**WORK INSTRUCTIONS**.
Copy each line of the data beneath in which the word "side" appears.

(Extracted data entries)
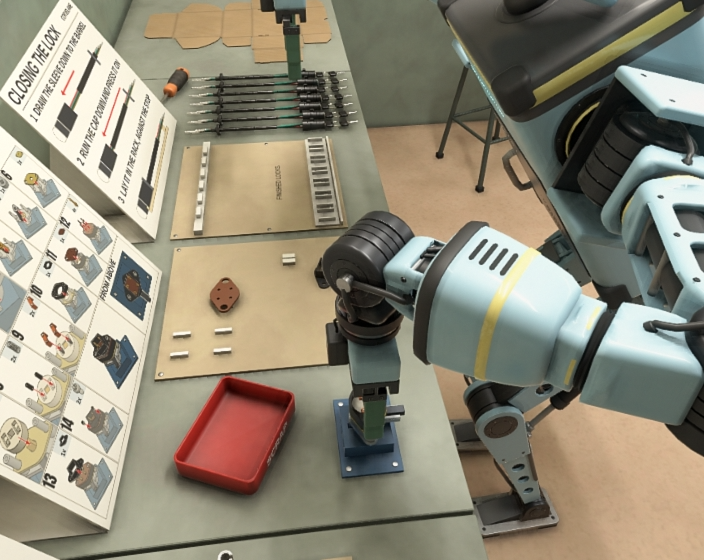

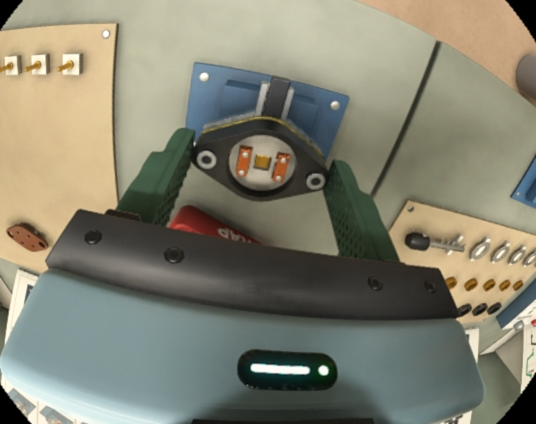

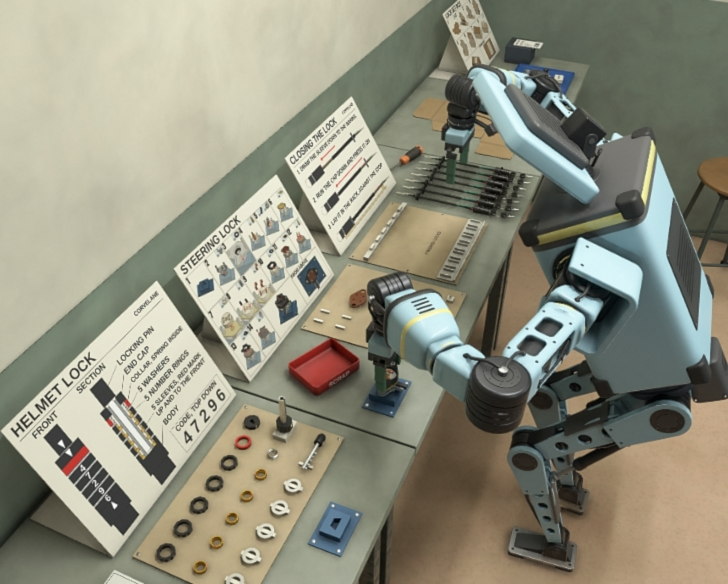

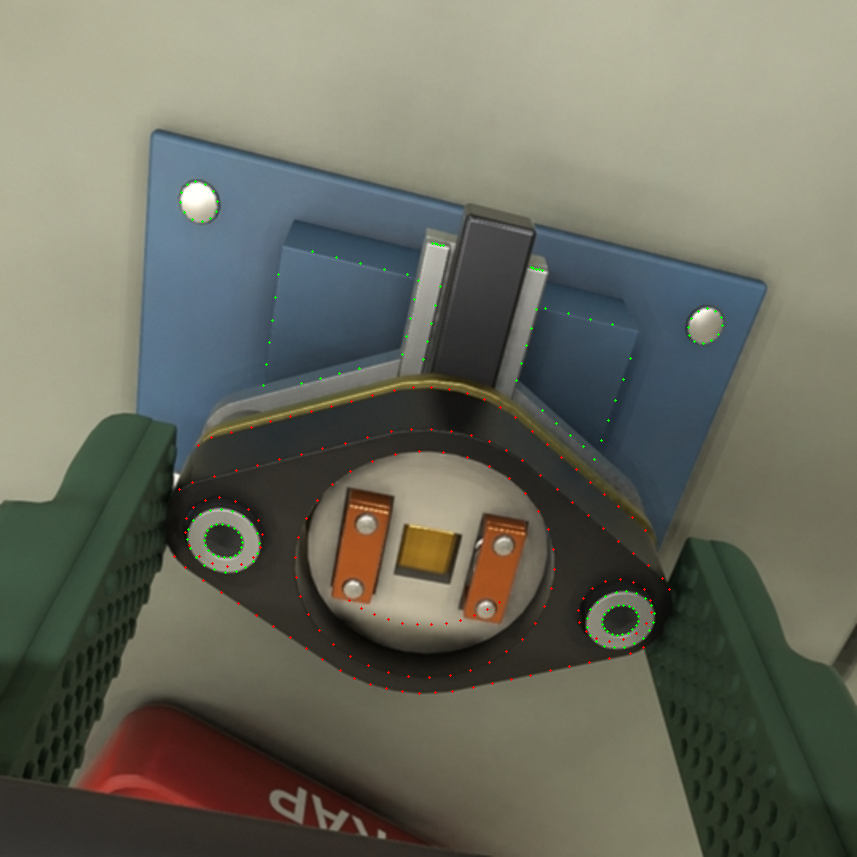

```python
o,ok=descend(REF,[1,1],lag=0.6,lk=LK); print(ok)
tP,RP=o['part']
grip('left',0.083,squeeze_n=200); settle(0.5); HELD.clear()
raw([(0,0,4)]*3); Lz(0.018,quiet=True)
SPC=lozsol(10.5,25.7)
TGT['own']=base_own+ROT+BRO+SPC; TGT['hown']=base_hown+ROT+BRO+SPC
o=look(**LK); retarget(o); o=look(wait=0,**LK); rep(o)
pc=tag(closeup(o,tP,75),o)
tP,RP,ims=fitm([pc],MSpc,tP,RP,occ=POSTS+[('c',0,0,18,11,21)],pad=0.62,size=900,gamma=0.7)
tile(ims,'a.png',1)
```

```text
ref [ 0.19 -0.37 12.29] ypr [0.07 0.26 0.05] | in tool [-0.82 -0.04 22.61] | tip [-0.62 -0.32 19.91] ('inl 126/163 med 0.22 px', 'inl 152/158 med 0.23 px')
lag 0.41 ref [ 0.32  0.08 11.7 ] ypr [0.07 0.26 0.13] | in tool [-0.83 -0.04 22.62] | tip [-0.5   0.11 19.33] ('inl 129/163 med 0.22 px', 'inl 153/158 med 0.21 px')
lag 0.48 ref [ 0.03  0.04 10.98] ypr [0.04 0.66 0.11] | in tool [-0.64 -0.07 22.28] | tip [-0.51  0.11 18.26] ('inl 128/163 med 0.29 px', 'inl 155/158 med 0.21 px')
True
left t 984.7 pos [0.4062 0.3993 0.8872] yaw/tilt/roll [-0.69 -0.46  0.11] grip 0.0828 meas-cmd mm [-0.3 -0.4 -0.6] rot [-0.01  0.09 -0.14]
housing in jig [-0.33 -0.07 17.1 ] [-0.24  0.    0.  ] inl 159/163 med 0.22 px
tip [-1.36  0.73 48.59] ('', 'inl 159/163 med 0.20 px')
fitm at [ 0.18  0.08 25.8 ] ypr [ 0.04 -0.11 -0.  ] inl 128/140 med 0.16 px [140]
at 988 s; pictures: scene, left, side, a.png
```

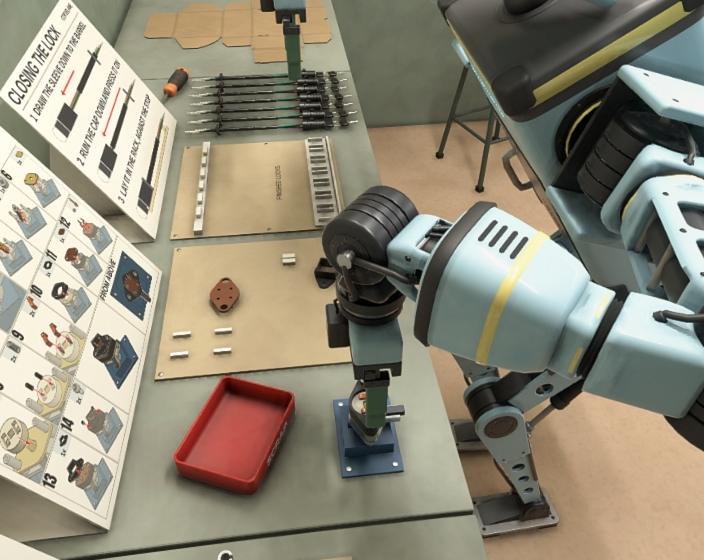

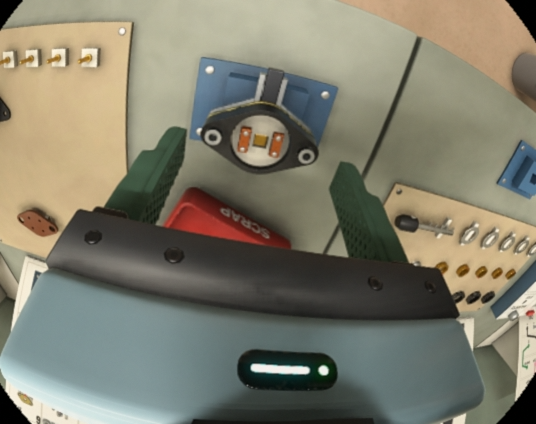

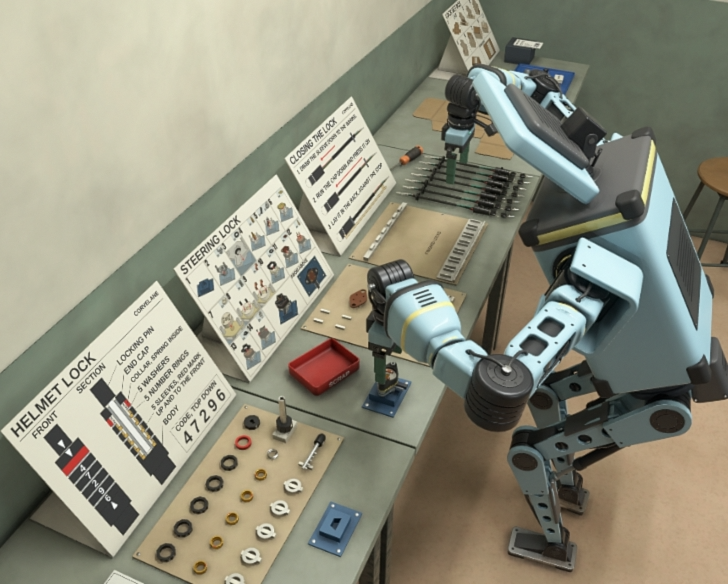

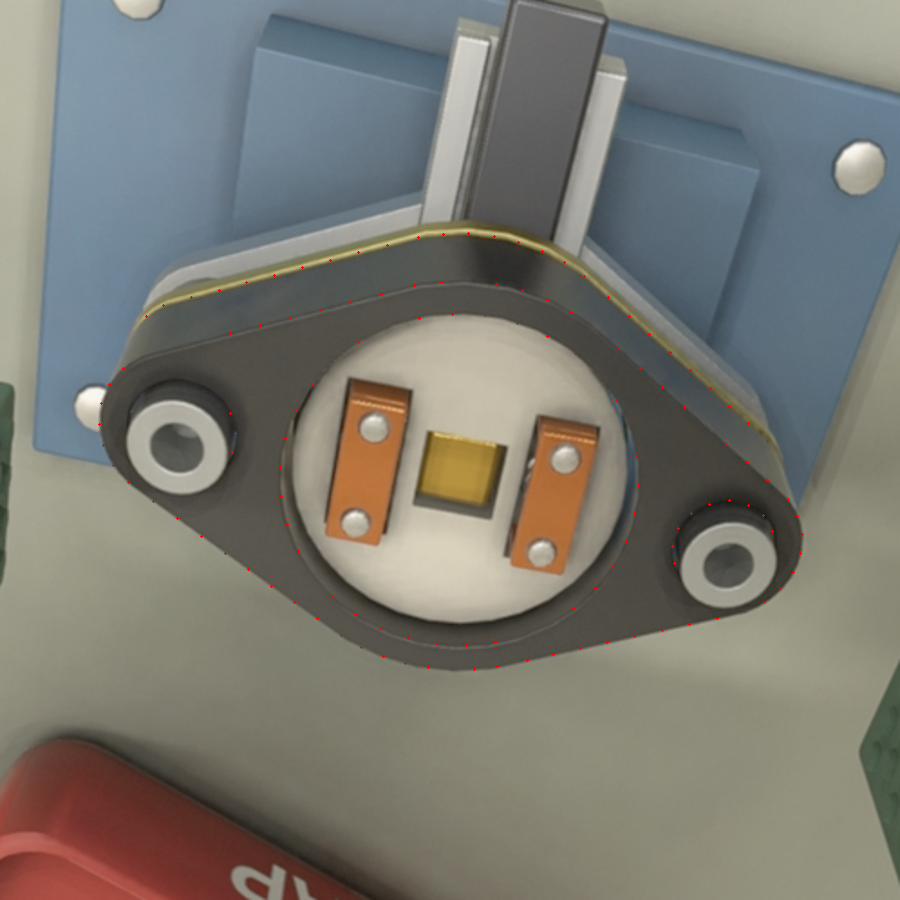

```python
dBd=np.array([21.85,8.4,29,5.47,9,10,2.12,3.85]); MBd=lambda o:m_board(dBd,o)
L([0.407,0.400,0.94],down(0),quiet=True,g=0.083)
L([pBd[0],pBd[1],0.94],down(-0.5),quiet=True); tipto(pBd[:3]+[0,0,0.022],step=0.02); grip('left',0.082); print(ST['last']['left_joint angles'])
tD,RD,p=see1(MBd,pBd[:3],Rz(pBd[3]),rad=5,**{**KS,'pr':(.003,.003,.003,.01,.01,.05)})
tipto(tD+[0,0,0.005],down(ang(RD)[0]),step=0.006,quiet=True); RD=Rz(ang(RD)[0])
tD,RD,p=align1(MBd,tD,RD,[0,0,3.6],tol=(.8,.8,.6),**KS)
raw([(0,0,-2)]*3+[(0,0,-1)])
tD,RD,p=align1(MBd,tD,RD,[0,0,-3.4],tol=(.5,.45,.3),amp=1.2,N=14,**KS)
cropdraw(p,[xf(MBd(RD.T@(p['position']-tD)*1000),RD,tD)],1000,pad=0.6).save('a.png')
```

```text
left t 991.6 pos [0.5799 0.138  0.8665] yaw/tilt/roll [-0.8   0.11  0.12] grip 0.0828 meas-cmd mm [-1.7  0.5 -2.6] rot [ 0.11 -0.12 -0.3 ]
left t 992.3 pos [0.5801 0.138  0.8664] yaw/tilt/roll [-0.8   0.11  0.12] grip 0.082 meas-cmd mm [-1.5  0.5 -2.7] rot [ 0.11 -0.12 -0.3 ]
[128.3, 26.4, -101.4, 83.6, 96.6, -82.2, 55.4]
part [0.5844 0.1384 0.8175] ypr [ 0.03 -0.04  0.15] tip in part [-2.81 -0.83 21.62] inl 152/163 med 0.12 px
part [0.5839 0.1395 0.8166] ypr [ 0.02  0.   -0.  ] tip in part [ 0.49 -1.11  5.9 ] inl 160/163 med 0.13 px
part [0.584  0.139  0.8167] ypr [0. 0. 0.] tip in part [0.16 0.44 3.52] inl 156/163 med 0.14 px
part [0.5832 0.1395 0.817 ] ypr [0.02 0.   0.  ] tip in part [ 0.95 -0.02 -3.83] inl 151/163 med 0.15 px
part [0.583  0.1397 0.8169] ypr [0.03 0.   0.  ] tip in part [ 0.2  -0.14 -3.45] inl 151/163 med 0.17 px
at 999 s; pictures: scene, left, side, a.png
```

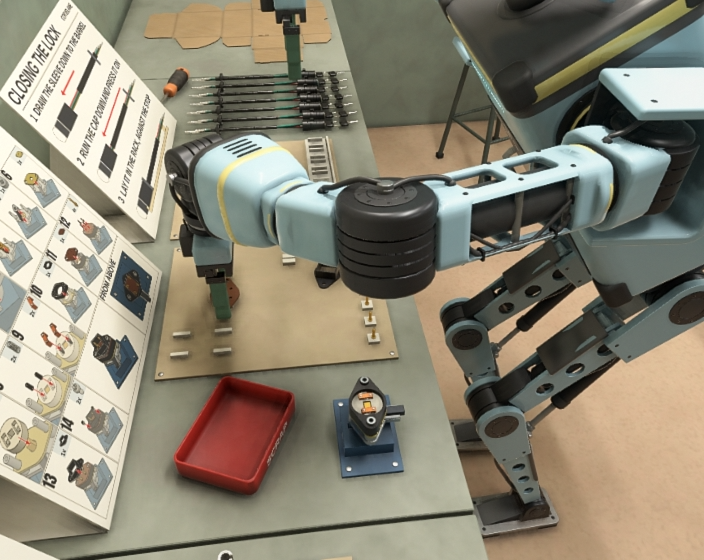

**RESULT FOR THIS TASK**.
at 988 s; pictures: scene, left, side, a.png
at 999 s; pictures: scene, left, side, a.png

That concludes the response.